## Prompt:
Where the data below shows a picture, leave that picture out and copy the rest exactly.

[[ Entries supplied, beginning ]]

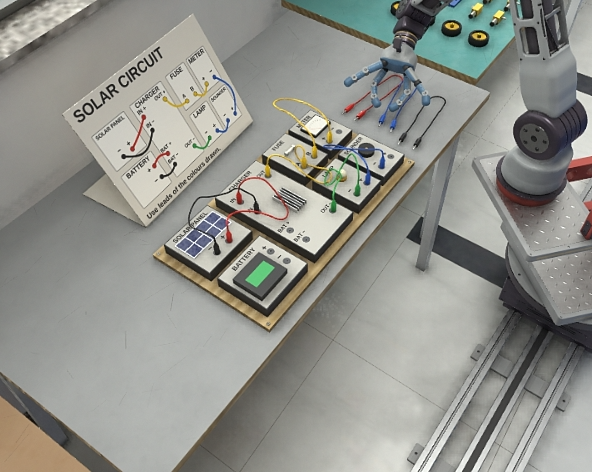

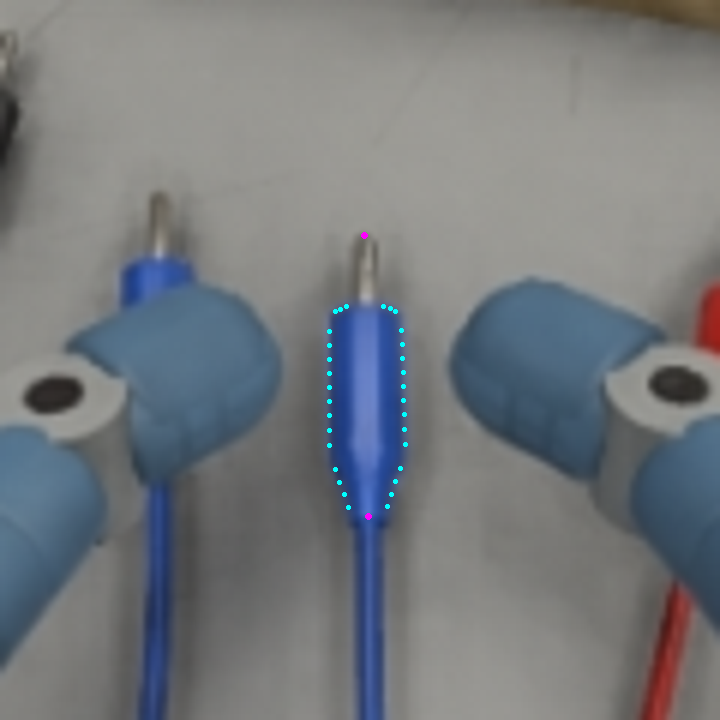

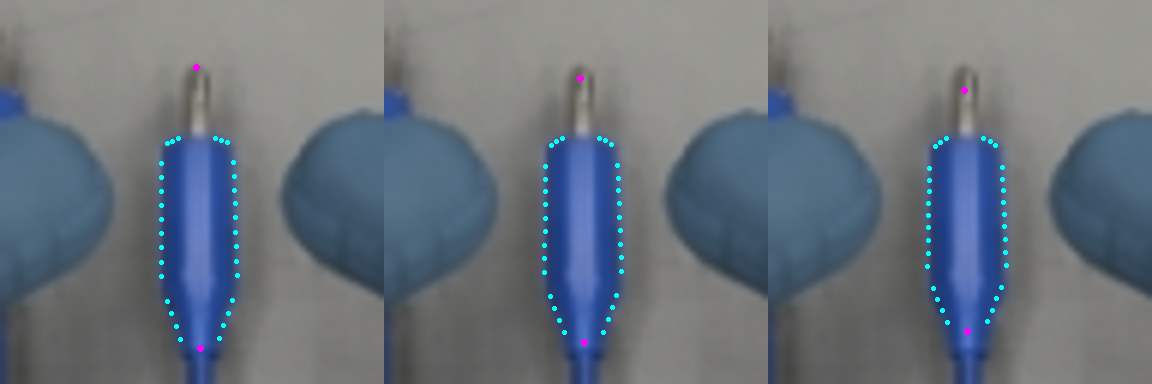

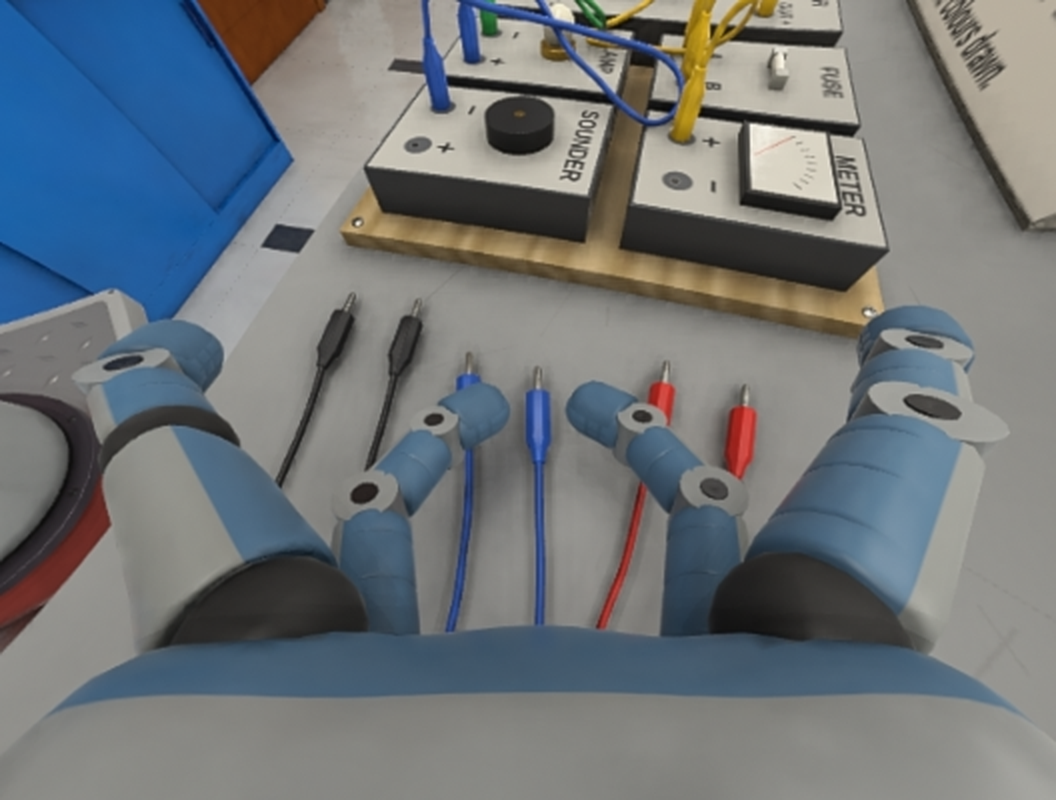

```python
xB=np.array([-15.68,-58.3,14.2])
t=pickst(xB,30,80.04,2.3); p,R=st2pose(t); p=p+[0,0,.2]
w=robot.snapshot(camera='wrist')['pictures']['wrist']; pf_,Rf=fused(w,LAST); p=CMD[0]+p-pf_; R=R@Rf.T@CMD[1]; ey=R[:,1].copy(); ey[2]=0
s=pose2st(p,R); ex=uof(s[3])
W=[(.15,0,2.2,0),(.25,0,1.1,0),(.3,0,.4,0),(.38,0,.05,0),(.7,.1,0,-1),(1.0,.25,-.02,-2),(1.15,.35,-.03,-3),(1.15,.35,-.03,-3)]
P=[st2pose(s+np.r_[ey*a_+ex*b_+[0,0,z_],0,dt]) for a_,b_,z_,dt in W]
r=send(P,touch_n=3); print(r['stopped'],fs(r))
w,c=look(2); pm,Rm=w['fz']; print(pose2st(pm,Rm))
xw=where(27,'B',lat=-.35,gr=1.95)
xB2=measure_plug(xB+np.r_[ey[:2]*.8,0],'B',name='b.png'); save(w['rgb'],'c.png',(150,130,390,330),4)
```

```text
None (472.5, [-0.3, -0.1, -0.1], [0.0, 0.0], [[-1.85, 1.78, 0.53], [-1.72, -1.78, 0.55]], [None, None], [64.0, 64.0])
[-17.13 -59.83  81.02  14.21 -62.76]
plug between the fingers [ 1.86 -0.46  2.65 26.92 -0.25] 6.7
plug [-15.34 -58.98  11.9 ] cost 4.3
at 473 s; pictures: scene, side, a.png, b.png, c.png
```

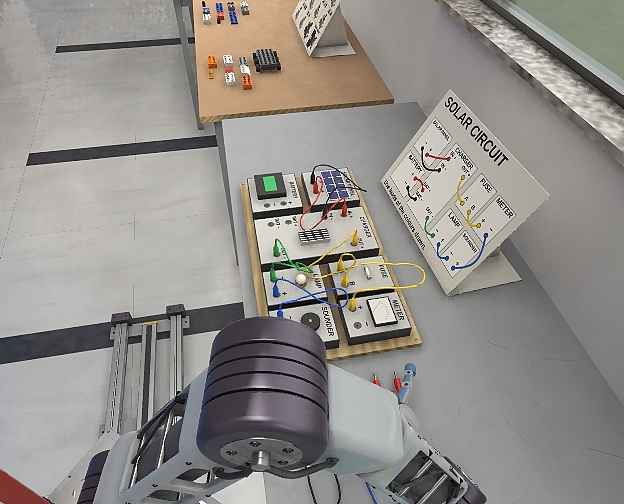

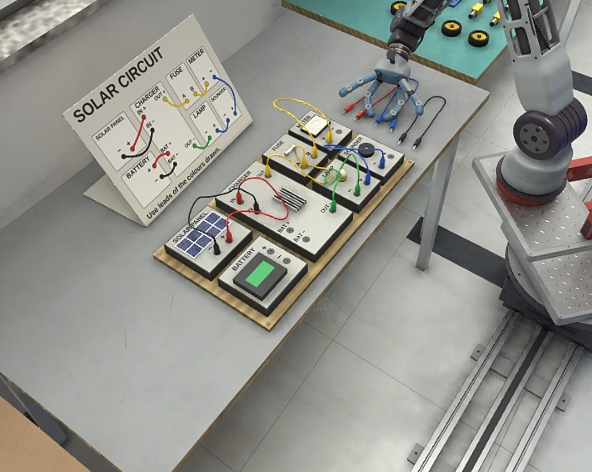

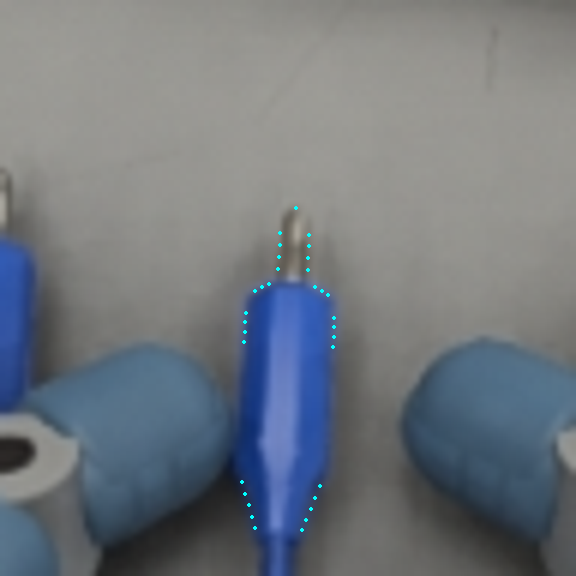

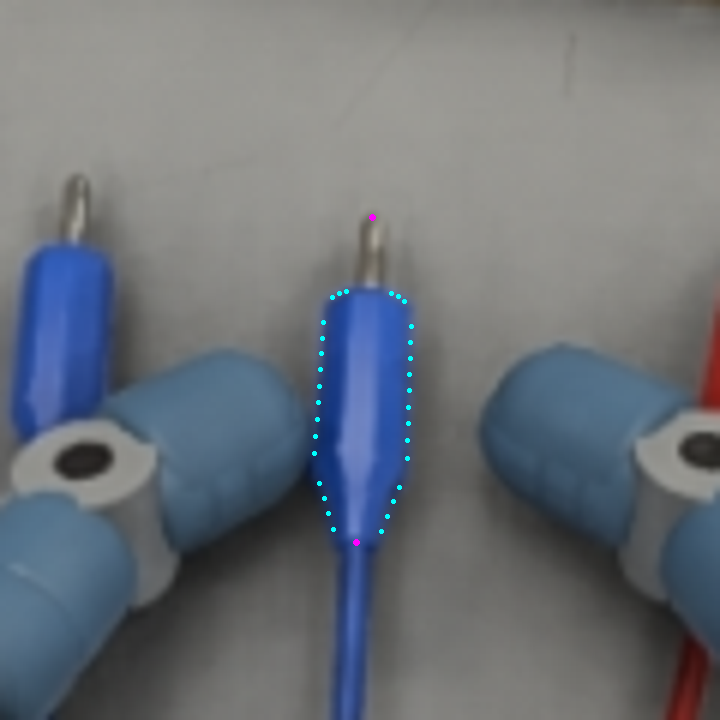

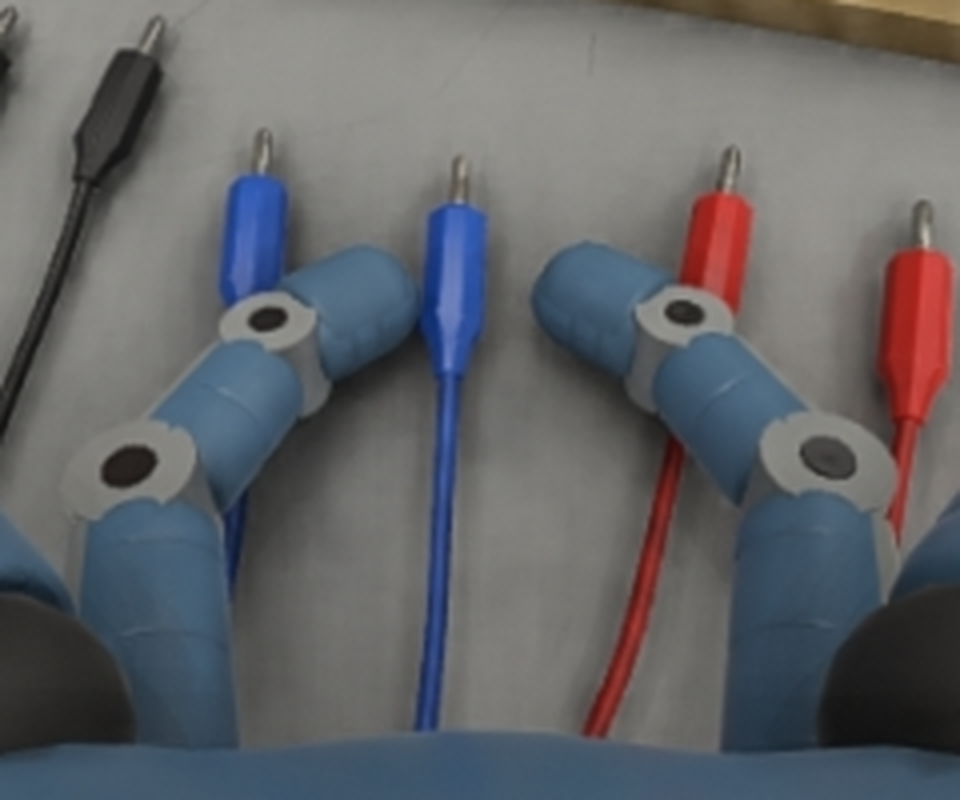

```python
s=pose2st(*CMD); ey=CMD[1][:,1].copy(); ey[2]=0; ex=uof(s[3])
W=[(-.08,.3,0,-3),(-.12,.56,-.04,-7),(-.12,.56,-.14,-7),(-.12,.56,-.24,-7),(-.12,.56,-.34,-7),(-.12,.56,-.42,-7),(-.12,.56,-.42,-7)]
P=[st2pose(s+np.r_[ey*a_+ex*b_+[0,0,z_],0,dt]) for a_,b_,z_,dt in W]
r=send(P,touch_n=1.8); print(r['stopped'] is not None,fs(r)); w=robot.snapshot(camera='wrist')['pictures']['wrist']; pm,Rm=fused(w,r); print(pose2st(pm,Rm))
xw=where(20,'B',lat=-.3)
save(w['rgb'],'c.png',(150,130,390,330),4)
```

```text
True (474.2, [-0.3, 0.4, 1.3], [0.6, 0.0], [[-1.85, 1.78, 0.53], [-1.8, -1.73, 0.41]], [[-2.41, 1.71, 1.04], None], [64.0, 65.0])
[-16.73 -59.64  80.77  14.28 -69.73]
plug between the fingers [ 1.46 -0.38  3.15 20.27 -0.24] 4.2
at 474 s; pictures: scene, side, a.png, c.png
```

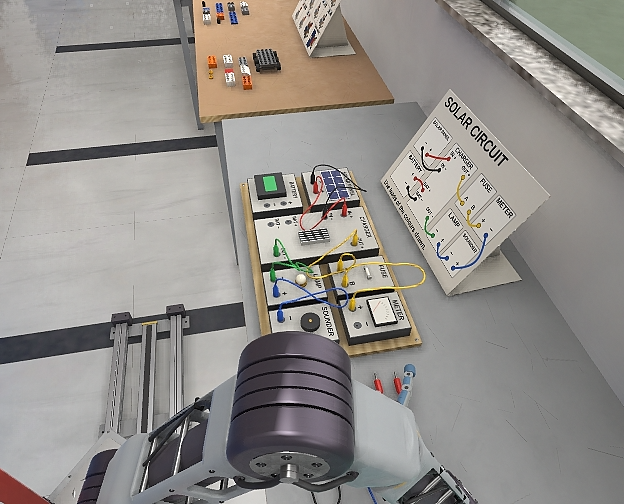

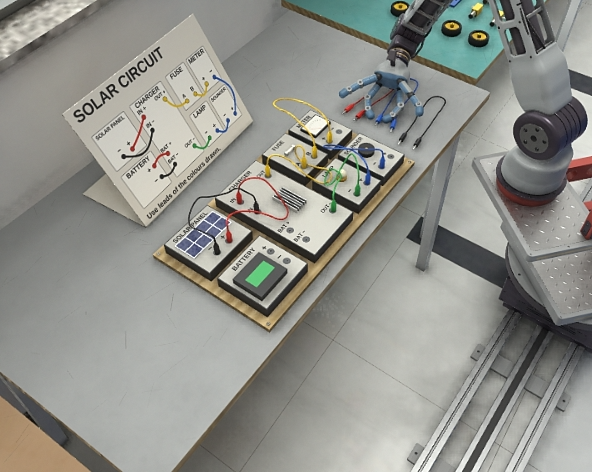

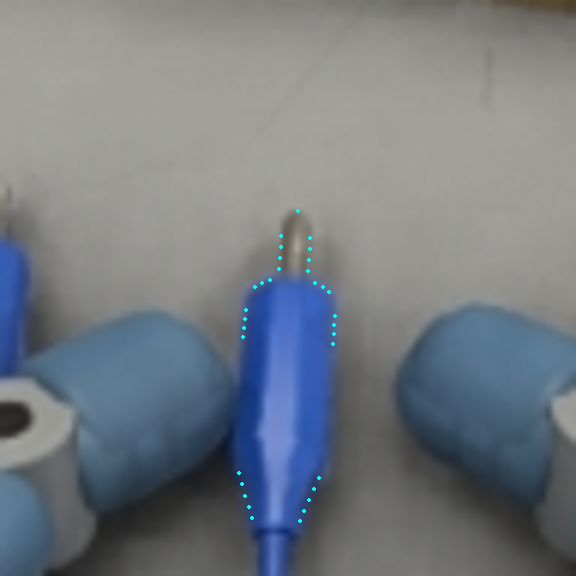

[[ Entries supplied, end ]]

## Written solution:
```python
xB=np.array([-15.68,-58.3,14.2])
t=pickst(xB,30,80.04,2.3); p,R=st2pose(t); p=p+[0,0,.2]
w=robot.snapshot(camera='wrist')['pictures']['wrist']; pf_,Rf=fused(w,LAST); p=CMD[0]+p-pf_; R=R@Rf.T@CMD[1]; ey=R[:,1].copy(); ey[2]=0
s=pose2st(p,R); ex=uof(s[3])
W=[(.15,0,2.2,0),(.25,0,1.1,0),(.3,0,.4,0),(.38,0,.05,0),(.7,.1,0,-1),(1.0,.25,-.02,-2),(1.15,.35,-.03,-3),(1.15,.35,-.03,-3)]
P=[st2pose(s+np.r_[ey*a_+ex*b_+[0,0,z_],0,dt]) for a_,b_,z_,dt in W]
r=send(P,touch_n=3); print(r['stopped'],fs(r))
w,c=look(2); pm,Rm=w['fz']; print(pose2st(pm,Rm))
xw=where(27,'B',lat=-.35,gr=1.95)
xB2=measure_plug(xB+np.r_[ey[:2]*.8,0],'B',name='b.png'); save(w['rgb'],'c.png',(150,130,390,330),4)
```

```text
None (472.5, [-0.3, -0.1, -0.1], [0.0, 0.0], [[-1.85, 1.78, 0.53], [-1.72, -1.78, 0.55]], [None, None], [64.0, 64.0])
[-17.13 -59.83  81.02  14.21 -62.76]
plug between the fingers [ 1.86 -0.46  2.65 26.92 -0.25] 6.7
plug [-15.34 -58.98  11.9 ] cost 4.3
at 473 s; pictures: scene, side, a.png, b.png, c.png
```






```python
s=pose2st(*CMD); ey=CMD[1][:,1].copy(); ey[2]=0; ex=uof(s[3])
W=[(-.08,.3,0,-3),(-.12,.56,-.04,-7),(-.12,.56,-.14,-7),(-.12,.56,-.24,-7),(-.12,.56,-.34,-7),(-.12,.56,-.42,-7),(-.12,.56,-.42,-7)]
P=[st2pose(s+np.r_[ey*a_+ex*b_+[0,0,z_],0,dt]) for a_,b_,z_,dt in W]
r=send(P,touch_n=1.8); print(r['stopped'] is not None,fs(r)); w=robot.snapshot(camera='wrist')['pictures']['wrist']; pm,Rm=fused(w,r); print(pose2st(pm,Rm))
xw=where(20,'B',lat=-.3)
save(w['rgb'],'c.png',(150,130,390,330),4)
```

```text
True (474.2, [-0.3, 0.4, 1.3], [0.6, 0.0], [[-1.85, 1.78, 0.53], [-1.8, -1.73, 0.41]], [[-2.41, 1.71, 1.04], None], [64.0, 65.0])
[-16.73 -59.64  80.77  14.28 -69.73]
plug between the fingers [ 1.46 -0.38  3.15 20.27 -0.24] 4.2
at 474 s; pictures: scene, side, a.png, c.png
```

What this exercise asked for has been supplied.